Il y a presque un an, Ynna Holding que présidait Miloud Chaâbi, devait communiquer sur l’état de santé de son président. «Le 25 mai 2015 le patron du groupe a subi avec succès une opération du fémur». Le communiqué publié à cette occasion (fait rare au Maroc) indiquait que «l’état de santé du patient évolue très favorablement et les suites de l’intervention qu’il a subie sont d’un très bon pronostic».
Le 16 avril 2016 sa famille annonce le décès du «père», dans un établissement de soins en Allemagne. Agé de 86 ans, l’homme a vécu des hauts et des bas, en dépit de sa richesse. Ses relations avec l’establishment étaient parfois tendues. Originaire de la région de Chiadma, près d’Essaouira, l’homme, parti de rien, allait devenir l’une des plus grosses fortunes du Maroc. Forbes le donnait 2e milliardaire (1,28 milliard de dollars en 2015) après Othmane Benjelloun, le patron du Groupe Finance.Com.
Sa fortune est née dans le béton. Il fut le premier promoteur immobilier au Maroc. En créant Ynna Holding, une sorte de toile d’araignée qui contrôle une multitude d’entreprises opérant dans l’industrie et le BTP (SNEP, GPC, Super Ceram, Dimatit, Electra, Fibrociment, Sametal, SCIF); la promotion immobilière et l’hôtellerie (Châabi Lil Iskane, Ryad Mogador); la grande distribution (Aswak Salam); l’agroalimentaire (société Karam pour la production et la commercialisation de l’eau de source Ain Soltane); et les énergies renouvelables (via Ynna bio Power avec un investissement d’1 milliard DH dans deux projets de parcs éolien, le 1er à Essaouira qui a démarré en 2009 et le second, toujours à l’état de projet, prévu à Tanger).
Miloud Chaâbi est l’incarnation de l’homme d’affaires atypique qui a su construire son empire à la force du poignet. Depuis son début en 1948 à Kénitra, jusqu’à ce qu’il décroche au fil des années des contrats juteux et à gros budgets, Miloud Chââbi a su saisir les opportunités au bon moment. Il incarne le Self made man marocain, aujourd’hui donné en exemple en matière d’entreprenariat.
Il était, en effet, un modèle de réussite. L'homme d'affaires a évolué sous d'autres cieux, en Afrique et dans le monde arabe, où il détenait des participations dans des entreprises liées au secteur du BTP et de l'industrie, notamment en Egypte, Tunisie, Emirats Arabes Unis, Guinée Equatoriale et Jordanie.
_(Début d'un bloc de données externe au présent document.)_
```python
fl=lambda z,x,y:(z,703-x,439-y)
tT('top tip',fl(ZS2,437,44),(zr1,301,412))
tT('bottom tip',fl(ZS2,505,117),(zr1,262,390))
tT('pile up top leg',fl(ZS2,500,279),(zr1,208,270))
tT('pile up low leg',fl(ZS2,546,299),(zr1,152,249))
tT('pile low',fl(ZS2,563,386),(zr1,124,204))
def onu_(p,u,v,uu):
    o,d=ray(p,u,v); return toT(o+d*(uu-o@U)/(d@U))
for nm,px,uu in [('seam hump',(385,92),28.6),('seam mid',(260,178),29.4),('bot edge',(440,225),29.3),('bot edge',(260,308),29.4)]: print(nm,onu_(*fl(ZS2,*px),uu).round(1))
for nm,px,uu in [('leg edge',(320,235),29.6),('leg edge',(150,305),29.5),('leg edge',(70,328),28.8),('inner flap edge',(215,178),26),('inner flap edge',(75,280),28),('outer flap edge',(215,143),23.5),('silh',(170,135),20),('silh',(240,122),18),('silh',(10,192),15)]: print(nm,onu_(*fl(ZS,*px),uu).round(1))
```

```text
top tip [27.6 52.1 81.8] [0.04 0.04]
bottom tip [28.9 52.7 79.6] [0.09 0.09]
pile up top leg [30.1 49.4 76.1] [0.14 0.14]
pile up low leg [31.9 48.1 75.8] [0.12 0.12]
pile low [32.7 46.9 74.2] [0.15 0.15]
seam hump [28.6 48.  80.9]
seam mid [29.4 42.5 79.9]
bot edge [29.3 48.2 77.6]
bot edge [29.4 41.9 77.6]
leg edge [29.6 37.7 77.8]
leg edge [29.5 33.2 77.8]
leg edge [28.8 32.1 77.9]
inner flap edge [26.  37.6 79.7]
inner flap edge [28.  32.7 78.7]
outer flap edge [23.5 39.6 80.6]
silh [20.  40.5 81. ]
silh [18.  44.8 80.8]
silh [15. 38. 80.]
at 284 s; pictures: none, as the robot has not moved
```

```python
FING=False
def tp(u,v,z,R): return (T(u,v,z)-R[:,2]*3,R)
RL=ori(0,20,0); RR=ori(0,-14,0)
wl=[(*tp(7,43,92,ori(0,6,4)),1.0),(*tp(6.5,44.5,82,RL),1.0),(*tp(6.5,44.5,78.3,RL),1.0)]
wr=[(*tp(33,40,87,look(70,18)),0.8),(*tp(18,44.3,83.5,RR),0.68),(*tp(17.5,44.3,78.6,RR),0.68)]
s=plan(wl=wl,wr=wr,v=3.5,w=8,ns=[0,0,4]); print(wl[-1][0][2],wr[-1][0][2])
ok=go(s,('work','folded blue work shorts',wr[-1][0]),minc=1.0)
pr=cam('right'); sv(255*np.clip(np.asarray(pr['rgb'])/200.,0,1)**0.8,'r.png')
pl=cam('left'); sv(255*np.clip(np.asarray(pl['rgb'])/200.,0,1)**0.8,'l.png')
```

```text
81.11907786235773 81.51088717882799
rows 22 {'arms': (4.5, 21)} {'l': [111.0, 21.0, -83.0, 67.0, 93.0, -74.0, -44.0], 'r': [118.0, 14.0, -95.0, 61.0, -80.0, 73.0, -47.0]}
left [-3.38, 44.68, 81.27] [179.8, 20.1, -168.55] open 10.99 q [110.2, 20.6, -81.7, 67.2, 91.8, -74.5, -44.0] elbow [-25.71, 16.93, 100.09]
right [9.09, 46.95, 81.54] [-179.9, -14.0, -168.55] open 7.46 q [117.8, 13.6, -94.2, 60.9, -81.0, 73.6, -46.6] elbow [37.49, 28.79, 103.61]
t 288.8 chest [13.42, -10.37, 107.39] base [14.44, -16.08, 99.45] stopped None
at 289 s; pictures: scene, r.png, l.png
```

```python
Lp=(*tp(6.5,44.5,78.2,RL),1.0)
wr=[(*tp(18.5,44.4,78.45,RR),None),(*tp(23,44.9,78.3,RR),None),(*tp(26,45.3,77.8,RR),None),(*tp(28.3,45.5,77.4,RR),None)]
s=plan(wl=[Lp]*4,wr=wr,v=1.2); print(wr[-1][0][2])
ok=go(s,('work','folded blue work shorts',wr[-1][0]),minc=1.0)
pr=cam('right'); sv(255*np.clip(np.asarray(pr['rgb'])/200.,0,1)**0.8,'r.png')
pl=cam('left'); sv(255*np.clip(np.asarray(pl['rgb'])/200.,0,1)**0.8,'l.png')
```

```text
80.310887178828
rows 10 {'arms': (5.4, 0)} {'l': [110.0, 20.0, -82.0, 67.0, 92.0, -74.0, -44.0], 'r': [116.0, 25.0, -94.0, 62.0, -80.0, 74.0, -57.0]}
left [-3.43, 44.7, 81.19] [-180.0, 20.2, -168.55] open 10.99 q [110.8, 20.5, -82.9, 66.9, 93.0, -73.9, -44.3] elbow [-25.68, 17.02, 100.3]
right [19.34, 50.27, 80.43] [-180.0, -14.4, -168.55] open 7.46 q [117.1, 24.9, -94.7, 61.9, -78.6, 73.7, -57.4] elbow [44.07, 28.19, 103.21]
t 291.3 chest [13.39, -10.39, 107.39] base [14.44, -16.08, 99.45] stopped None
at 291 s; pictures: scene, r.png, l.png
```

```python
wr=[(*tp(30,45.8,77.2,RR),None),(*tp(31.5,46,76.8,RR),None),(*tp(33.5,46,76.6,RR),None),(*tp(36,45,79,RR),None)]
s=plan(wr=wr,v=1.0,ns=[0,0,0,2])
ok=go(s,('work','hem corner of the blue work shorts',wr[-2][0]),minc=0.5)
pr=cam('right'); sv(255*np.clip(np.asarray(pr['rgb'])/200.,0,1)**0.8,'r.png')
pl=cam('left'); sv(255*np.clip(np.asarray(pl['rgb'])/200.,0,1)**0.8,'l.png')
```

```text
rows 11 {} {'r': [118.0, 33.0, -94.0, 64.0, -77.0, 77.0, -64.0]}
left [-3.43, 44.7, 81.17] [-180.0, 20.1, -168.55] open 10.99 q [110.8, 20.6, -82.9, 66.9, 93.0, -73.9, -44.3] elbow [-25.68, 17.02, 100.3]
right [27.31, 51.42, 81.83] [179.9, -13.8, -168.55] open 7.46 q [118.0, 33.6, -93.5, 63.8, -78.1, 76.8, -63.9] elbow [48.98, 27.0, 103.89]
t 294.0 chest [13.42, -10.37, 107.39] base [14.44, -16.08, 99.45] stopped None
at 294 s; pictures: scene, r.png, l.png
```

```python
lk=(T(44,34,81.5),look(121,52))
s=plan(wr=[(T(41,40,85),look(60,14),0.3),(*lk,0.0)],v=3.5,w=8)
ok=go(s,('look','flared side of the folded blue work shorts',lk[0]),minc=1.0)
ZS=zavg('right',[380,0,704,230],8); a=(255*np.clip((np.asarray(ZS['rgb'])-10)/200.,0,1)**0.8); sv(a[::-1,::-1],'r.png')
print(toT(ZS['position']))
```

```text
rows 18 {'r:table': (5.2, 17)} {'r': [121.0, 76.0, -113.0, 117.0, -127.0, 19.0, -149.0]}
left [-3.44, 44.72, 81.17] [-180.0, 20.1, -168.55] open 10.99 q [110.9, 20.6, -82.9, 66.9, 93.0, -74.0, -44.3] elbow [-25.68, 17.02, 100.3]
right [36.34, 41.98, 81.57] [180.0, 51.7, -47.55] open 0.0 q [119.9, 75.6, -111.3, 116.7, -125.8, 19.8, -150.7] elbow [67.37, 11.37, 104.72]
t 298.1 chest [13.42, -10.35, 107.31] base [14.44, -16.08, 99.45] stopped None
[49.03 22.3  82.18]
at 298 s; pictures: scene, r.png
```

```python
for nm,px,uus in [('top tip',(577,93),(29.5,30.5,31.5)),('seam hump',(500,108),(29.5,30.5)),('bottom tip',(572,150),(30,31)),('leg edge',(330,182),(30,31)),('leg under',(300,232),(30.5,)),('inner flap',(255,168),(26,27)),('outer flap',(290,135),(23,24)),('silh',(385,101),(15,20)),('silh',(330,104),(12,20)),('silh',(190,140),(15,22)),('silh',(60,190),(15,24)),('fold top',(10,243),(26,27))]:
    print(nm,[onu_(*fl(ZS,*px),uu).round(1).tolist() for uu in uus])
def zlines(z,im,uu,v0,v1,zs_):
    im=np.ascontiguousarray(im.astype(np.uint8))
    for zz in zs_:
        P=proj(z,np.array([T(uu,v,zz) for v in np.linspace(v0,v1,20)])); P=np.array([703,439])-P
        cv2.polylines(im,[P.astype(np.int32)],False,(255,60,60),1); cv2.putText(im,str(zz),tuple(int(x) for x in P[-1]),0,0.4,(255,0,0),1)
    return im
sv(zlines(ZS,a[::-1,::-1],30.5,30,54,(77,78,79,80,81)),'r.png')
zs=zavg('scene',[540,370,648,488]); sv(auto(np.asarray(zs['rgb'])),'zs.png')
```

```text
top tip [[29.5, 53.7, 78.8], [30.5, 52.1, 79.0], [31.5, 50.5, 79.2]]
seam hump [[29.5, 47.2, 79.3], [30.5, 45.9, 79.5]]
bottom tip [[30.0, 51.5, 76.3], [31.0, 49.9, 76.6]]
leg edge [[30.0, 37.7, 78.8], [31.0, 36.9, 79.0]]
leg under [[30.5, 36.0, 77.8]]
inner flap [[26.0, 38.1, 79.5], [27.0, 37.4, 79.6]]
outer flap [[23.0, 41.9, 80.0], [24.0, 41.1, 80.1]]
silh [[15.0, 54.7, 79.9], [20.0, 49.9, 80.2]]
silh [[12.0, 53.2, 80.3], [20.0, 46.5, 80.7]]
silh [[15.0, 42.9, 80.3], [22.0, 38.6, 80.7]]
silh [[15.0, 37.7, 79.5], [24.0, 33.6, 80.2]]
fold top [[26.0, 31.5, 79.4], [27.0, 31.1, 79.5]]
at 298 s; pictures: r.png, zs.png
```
Pas seulement. Le défunt comptait à son actif plusieurs actions sociales. Il a créé dès 1965 la Fondation Miloud Chaâbi qui œuvre en faveur des étudiants à travers des bourses de mérite, Dar Talib et Dar Taliba, ainsi que «Al qualam», un établissement d’enseignement dans la région du sud.
L’homme était aussi courtisé par la sphère politique. Plusieurs fois député d’Essaouira, son dernier mandat, en 2007, était sous les couleurs du PPS.
Fin 2014, l’état de santé de Haj Miloud Chaâbi commence à péricliter. Après avoir subi une opération au cœur en 2013, le doyen disparait des écrans. Il a dû faire une réapparition furtive, suite au procès intenté contre son groupe par le Français Five FCB, dans une affaire d’appel d’offres pour un projet de cimenterie. Le groupe Chaabi a été condamné à reverser 19,5 millions d’euros au titre des dommages. Prévoyant et plein de sagesse, Il a décidé de répartir le patrimoine familiale entre ses héritiers.
Les affaires et la politiqueMiloud Chaâbi a également choisi d'investir le champ politique. Ses choix étaient plutôt conservateurs et les dirigeants et militants du PJD lui vouaient une admiration particulière, surtout à Kénitra, ville dirigée par Aziz Rabbah, ministre de l'Equipement et du transport.
"Lhaj Chaâbi était une sorte de caution morale pour les islamistes à Kénitra", explique une source du PJD.
Mais Miloud Chaâbi n'était pas le seul à faire de la politique. Ses fils (Faouzi, Asmae notamment) ont suivi son exemple en se portant candidats aux élections sous plusieurs couleurs partisanes.
Asmae a dirigé la mairie d'Essaouira. Faouzi a longtemps représenté la "tribu Chaâbi" à Rabat sous les couleurs du PPS, du MP, voire en tant que SAP.
Aujourd'hui, avec le décès du patriarche, c'est toute une page qui est tournée.